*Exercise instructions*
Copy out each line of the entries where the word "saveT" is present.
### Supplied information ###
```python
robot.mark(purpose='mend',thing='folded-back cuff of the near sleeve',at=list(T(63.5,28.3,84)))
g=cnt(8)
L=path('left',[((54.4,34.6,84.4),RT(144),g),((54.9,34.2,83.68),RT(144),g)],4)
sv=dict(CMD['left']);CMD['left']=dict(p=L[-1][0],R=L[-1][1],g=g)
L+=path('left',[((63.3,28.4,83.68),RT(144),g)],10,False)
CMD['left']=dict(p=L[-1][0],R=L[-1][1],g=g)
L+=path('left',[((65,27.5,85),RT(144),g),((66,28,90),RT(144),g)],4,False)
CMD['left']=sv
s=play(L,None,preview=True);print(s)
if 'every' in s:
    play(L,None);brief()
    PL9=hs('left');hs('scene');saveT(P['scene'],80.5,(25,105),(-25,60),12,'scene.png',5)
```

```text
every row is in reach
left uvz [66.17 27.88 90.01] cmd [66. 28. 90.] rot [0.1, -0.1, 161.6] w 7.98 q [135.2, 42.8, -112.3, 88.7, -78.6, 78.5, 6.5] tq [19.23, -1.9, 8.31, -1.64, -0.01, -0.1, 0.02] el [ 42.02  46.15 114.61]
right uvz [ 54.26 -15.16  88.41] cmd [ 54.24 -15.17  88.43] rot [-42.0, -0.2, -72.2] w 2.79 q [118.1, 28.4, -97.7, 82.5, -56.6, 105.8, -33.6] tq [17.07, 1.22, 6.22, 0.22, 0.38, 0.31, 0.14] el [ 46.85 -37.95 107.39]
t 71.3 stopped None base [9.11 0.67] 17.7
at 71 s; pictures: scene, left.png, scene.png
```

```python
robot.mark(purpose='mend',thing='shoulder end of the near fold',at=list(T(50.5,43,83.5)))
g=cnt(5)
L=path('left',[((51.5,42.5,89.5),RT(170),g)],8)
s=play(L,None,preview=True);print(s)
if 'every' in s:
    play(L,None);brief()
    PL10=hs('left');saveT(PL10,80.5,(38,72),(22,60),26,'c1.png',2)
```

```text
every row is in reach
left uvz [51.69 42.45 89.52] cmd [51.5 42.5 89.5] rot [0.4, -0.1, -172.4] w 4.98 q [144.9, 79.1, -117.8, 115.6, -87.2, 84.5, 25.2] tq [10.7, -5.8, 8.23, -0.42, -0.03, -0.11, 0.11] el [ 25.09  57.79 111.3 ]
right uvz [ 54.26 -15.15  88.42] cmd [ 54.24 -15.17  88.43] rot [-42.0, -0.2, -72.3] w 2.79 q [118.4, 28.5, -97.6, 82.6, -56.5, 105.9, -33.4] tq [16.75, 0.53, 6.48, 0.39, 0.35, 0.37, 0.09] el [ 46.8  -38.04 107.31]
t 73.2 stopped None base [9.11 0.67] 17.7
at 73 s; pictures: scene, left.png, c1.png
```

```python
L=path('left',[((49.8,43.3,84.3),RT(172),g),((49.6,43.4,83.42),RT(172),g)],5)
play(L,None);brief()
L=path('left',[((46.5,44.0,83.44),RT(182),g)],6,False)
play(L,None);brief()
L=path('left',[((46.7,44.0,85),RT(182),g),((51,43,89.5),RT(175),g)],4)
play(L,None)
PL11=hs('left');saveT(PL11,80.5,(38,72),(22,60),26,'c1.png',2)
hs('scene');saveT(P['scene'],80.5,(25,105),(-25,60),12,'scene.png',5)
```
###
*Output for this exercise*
    PL9=hs('left');hs('scene');saveT(P['scene'],80.5,(25,105),(-25,60),12,'scene.png',5)
    PL10=hs('left');saveT(PL10,80.5,(38,72),(22,60),26,'c1.png',2)
PL11=hs('left');saveT(PL11,80.5,(38,72),(22,60),26,'c1.png',2)
hs('scene');saveT(P['scene'],80.5,(25,105),(-25,60),12,'scene.png',5)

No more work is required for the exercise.